児童福祉施設児童が対象となる施設で、保育園や乳児院、児童養護施設、知的障害児施設、肢体不自由児施設、児童自立支援施設などのことを指し、社会福祉施設とは成人が対象者となる施設で、老人福祉施設や身体障害者援護施設などのことを指します。
高齢化社会が急速に進んでいる現在、とくに社会福祉施設での栄養士の需要は高くなっていくのではないかと推測されます。

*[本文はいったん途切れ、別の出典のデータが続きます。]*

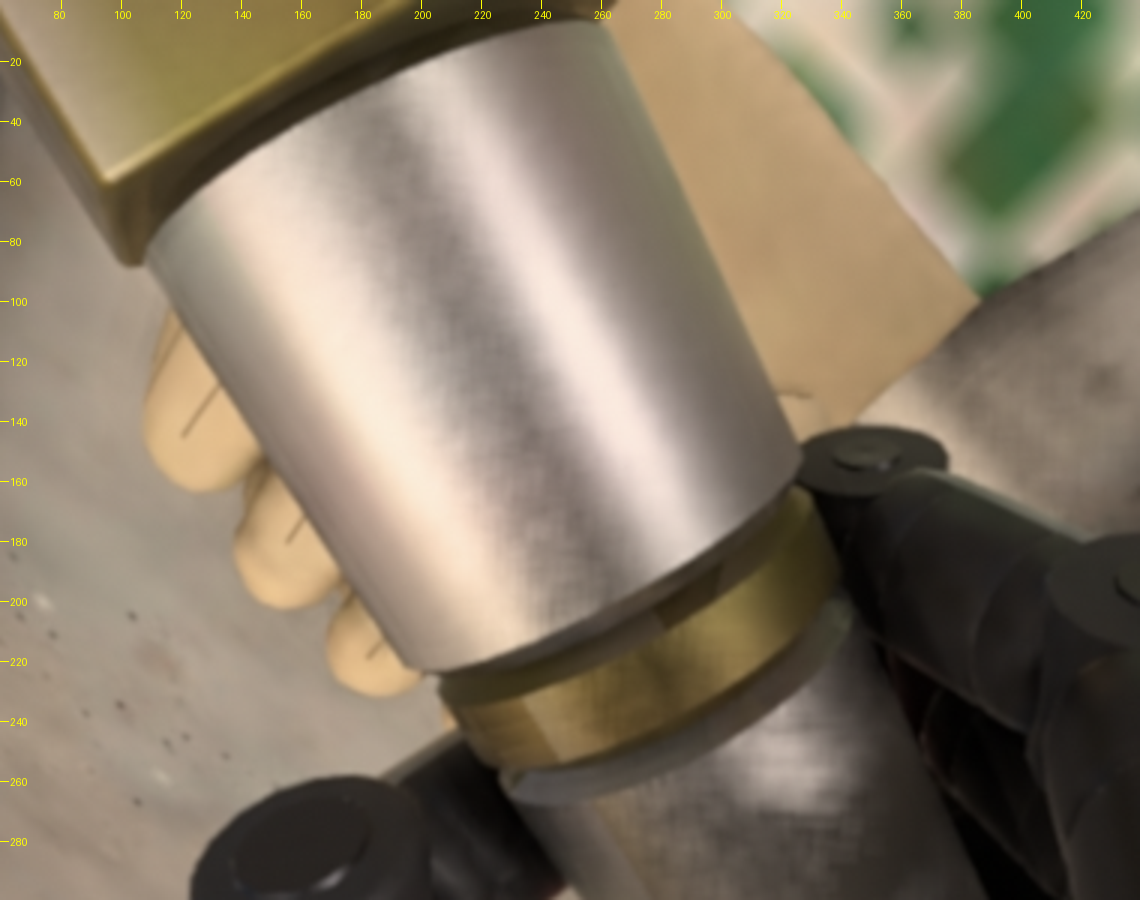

社会福祉施設における栄養士の仕事としては、献立の作成や食材の発注、調理員に対する栄養に関する知識の向上などの指導、給食施設の衛生管理、さらには個々の利用者の状態に応じた献立作成、栄養指導などが主な内容となってきます。
社会福祉の場合、利用者のほとんどが高齢者なので、様々な疾患を抱えていることが多くなります。
また、食事を取るという能力自体が衰えてきている人も多くなってきます。
そのため食事の種類としても、エネルギー制限食や減塩食、脂肪制限食、たんぱく制限食、高たんぱく食などの治療食や、きざみ食、流動食といった食べる能力に合わせた食事など、多くの献立を立てる必要があります。
しかし、高齢者を対象とした福祉施設においては、栄養管理に関することももちろん大事なのですが、高齢者が食事を楽しめるということに重点を置かなければならないため、その兼ね合いが難しいそうです。
また、健康増進法では「特定給食施設であって、特別の栄養管理が必要なものとして厚生労働省令で定めるところにより都道府県知事が指定する施設」の設置者は、当該特定給食施設に管理栄養士を置かなければならないことを定めているので、栄養士よりも、管理栄養士が求められる職場でもあるのが現状です。